Valentin de Boulogne: Beyond Caravaggio (2017)

Valentin: David with the Head of Goliath

(Musée du Louvre, Paris, 20 February-22 May 2017)

Around 1610, a French teenager arrived in Rome, hoping to study as a painter. His name was Valentin. Although he was just too late to meet Caravaggio, his artistic formation took place in a community beholden to the sharp contrasts and uncompromising realism of the older artist. Valentin would become known as one of the most gifted of the ‘Caravaggisti’, but this exhibition gives him credit as someone who was able to develop and transcend his sources. We move from rowdy Roman taverns, full of cardsharps, fortune tellers and impromptu concerts, to face-to-face encounters with brooding saints. Every room testifies to this underrated painter’s flair and intensity.

We begin with a confrontation. David with the Head of Goliath (c.1615-16, Museo Thyssen-Bornemisza, Madrid) was painted when Valentin was still in his early twenties, but already capable of creating a marvellously ambivalent image. The young hero presents the head of the slaughtered Philistine, flanked by two soldiers in 17th-century costume. You’d expect an element of satisfaction, but Valentin’s David looks distinctly ill at ease. His body twists in the narrow space left for him, as the pikeman muscles into the right-hand side of the frame; more than that, he curves forward over the decapitated head, as if to hide it – or protect it, an impression strengthened by the strangely tender way that his fingers are tangled in Goliath’s hair. And, unlike many Davids, this one looks straight out at us, as if trying to judge our reaction. Vulnerable and full of self-doubt, this is a boy caught in the moment of becoming a great man, possibly against his will.

Valentin: The Innocence of Susanna

Valentin de Boulogne, The Innocence of Susanna, Louvre, Paris

One of the striking elements of the composition is the way Valentin focuses our attention on David, not just by the spotlit quality of his figure, nor by the direct appeal of his gaze, but by using a device he would return to, again and again. The pikeman on the right is captured in the moment of turning, glancing over his shoulder at us. The soldier on the left is likewise frozen in movement, either advancing to gloat or recoiling in disgust. But David himself is still, despite his awkward posture. Whenever Valentin wants us to focus on a figure, he shows them in a moment of calm, distinct from the motion all around them. To understand where he wants us to look, we have to seek out the eye of the storm.

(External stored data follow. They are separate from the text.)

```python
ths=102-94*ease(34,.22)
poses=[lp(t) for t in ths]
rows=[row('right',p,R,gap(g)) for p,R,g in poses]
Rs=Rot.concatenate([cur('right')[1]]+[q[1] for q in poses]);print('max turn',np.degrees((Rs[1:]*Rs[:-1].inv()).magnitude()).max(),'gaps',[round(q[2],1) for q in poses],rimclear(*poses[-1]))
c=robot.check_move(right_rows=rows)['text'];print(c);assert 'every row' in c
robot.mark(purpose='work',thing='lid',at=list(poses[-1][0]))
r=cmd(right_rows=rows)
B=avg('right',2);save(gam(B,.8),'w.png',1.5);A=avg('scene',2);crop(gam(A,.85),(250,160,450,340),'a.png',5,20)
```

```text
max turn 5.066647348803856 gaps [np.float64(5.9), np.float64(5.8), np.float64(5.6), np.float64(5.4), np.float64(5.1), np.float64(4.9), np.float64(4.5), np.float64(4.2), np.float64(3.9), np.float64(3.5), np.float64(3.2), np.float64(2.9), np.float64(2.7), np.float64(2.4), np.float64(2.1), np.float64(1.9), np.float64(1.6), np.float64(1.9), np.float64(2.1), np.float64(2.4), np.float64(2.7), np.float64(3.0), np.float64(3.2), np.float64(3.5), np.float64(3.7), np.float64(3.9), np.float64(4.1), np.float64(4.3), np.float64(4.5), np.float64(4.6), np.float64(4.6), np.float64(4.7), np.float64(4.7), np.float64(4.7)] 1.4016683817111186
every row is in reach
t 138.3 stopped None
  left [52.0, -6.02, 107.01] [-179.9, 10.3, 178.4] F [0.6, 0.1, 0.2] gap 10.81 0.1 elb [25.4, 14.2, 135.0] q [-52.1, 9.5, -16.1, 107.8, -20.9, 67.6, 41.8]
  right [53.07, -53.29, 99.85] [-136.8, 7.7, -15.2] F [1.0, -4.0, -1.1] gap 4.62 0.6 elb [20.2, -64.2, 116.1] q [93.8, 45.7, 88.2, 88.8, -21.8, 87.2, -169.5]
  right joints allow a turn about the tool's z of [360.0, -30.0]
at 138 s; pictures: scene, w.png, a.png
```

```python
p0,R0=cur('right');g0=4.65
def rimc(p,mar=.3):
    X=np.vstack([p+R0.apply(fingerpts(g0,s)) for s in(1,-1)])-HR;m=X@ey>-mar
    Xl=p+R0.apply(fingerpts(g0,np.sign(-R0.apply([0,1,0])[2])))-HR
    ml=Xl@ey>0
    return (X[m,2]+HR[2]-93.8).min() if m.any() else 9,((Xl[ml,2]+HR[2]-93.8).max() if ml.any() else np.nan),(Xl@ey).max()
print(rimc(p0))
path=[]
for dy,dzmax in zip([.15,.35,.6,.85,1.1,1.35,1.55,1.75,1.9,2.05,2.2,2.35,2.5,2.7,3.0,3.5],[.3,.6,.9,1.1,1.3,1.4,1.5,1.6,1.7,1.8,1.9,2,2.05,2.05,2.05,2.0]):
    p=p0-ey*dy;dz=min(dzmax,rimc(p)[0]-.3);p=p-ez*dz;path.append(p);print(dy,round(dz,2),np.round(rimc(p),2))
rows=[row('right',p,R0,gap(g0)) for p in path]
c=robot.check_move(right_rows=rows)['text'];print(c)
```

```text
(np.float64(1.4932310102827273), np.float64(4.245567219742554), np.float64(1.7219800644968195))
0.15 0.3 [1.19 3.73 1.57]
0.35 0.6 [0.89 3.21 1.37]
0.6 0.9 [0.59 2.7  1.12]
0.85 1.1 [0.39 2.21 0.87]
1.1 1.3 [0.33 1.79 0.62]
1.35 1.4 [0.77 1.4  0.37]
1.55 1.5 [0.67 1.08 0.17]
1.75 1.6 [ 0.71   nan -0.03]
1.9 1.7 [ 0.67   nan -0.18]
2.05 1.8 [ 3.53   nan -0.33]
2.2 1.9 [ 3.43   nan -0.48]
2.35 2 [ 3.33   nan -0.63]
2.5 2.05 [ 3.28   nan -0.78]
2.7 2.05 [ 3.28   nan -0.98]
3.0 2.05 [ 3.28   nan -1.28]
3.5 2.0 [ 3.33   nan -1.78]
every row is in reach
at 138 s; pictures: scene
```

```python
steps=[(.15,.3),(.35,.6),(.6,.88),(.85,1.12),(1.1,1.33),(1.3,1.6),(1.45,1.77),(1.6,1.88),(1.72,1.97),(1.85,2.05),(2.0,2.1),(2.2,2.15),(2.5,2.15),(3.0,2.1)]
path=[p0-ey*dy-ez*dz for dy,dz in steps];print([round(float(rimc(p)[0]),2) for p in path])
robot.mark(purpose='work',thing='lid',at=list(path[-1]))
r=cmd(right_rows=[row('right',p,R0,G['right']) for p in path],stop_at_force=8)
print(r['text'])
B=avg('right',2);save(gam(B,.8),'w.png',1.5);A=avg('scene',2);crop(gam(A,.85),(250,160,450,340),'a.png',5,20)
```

Look at The Crowning of Thorns (c.1616-17, Alte Pinakothek, Munich). The same is true here: six mocking soldiers circle the seated Christ, each of them twisting or gesturing or leaning forward. Christ alone sits still and silent, again picked out by a divine spotlight focused on his bare, pale flesh. Or The Innocence of Susanna (c.1621-22, Louvre, Paris), where despite all the grand gestures of the men, our attention is drawn to Susanna herself, a dignified figure on the right hand side, hands modestly crossed over her breast, staring out at us in a pool of calm while chaos reigns around her.

Valentin: St Matthew

Valentin de Boulogne, St Matthew, Versailles

Valentin takes his point of departure from Caravaggio, but his borrowings are spiced with new interpretations or quotations from other artists. When he’s close to Caravaggio it’s because he chooses to be, not because he didn’t know any better. His nude adolescent St John the Baptist (c.1620-22, Cathedral of St John, Saint-Jean-de-Maurienne) is a cousin of Caravaggio’s sensual, brooding boys, set against a black background, draped with a bright red cloth and accompanied by a mildly inquisitive sheep. While these three elements are present in an earlier Baptist (c.1613-14, Private collection) – included here as the earliest work by Valentin – the early picture feels more ambitious, the product of a less experienced artist trying to be original. The saint’s body is shielded by his arm, drawing attention not to his flesh but his message, in the form of his pointing finger. And the curators suggest the facial hair – very unusual – might indicate that this is a disguised self-portrait (they think the same of the later Samson). In the Maurienne St John, Valentin seems more relaxed about adopting an explicitly Caravaggesque image.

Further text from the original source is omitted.